You stopped the friendships he knew about, you acknowledged the past, and you stayed committed. Yet he’s carried an imagined picture of you that he can’t let go of, and his unresolved jealousy turned into something destructive. he cheated, then blamed you. That pattern points less to your choices and more to his own wounds: projection, insecurity, and an inability to process the past without hurting the person right in front of him.
You deserve clarity and safety more than endless emotional spin. Counseling is the right idea both together and separately but it only works if he’s willing to own his part and actually change. The trial separation he suggested can be useful if both of you agree to honest boundaries and time-limited goals: what will you test, how long, and what counts as progress? Without concrete agreements, separation can become a way to avoid responsibility rather than a path to healing. Also, please protect yourself emotionally: keep your side of the street clean, yes, but don’t let that become your only job while he avoids the deeper work.
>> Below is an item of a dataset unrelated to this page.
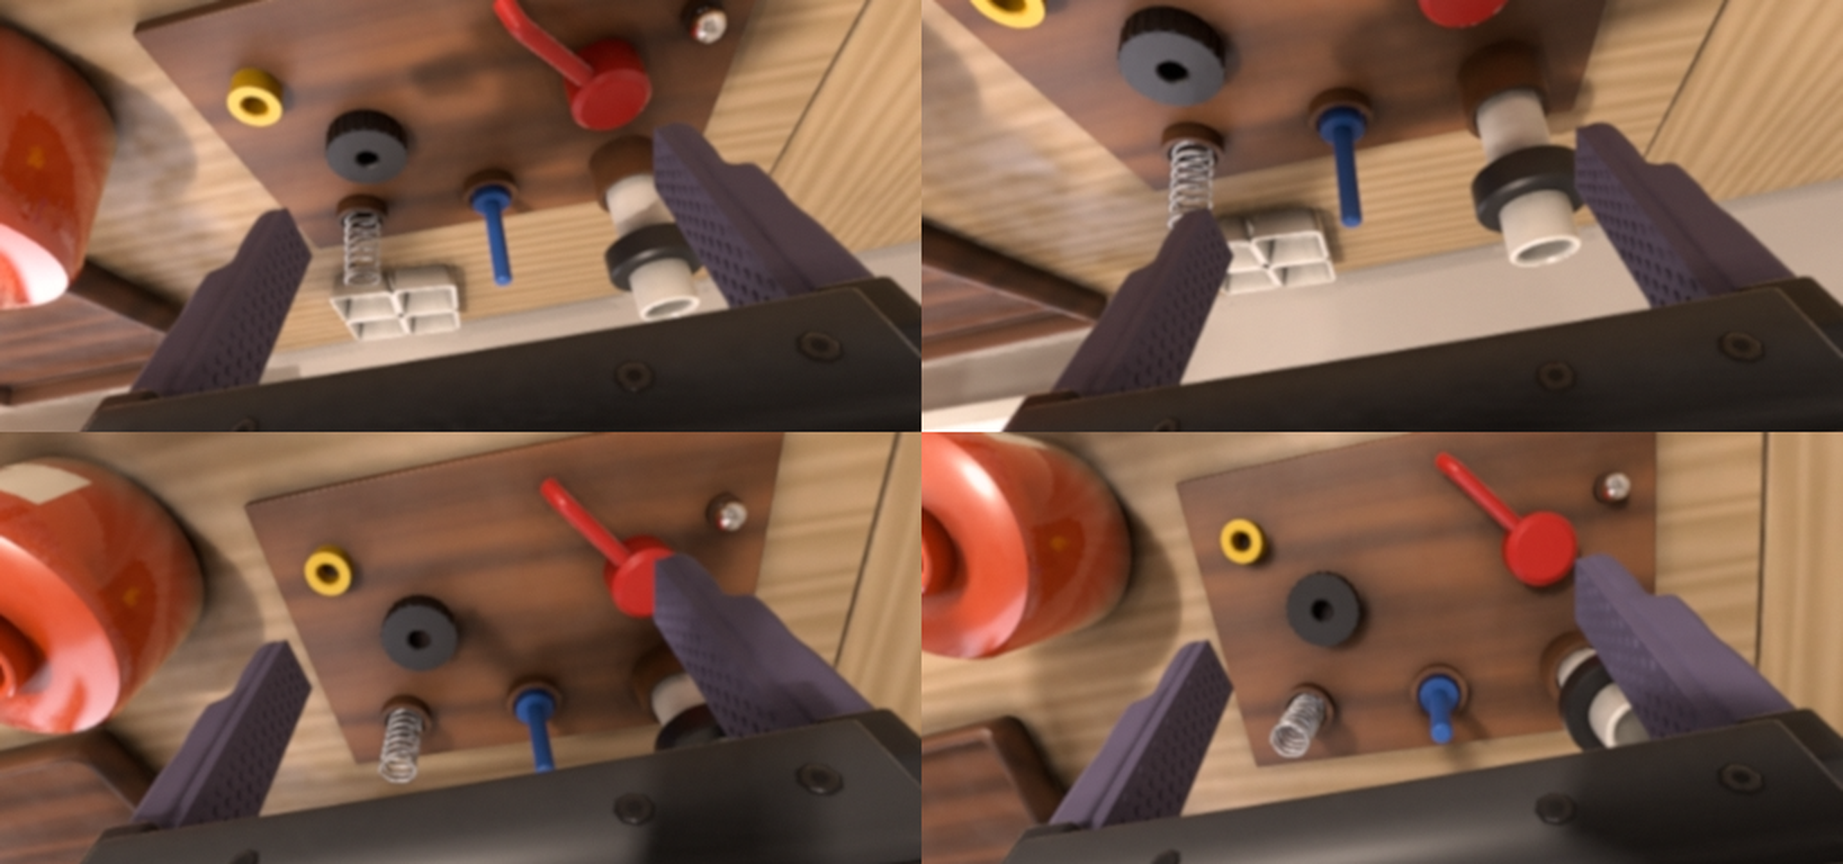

Love is not enough when trust is fractured and one partner keeps choosing patterns that hurt you. If he truly wants to heal and rebuild, you’ll see evidence in his actions: consistent transparency, therapy, and real accountability. If he resists or keeps making you the emotional scapegoat, you may need to prioritize your own life and happiness, even if it means letting go. I’m here with you tell me what scares you most about moving forward, and we’ll untangle it together.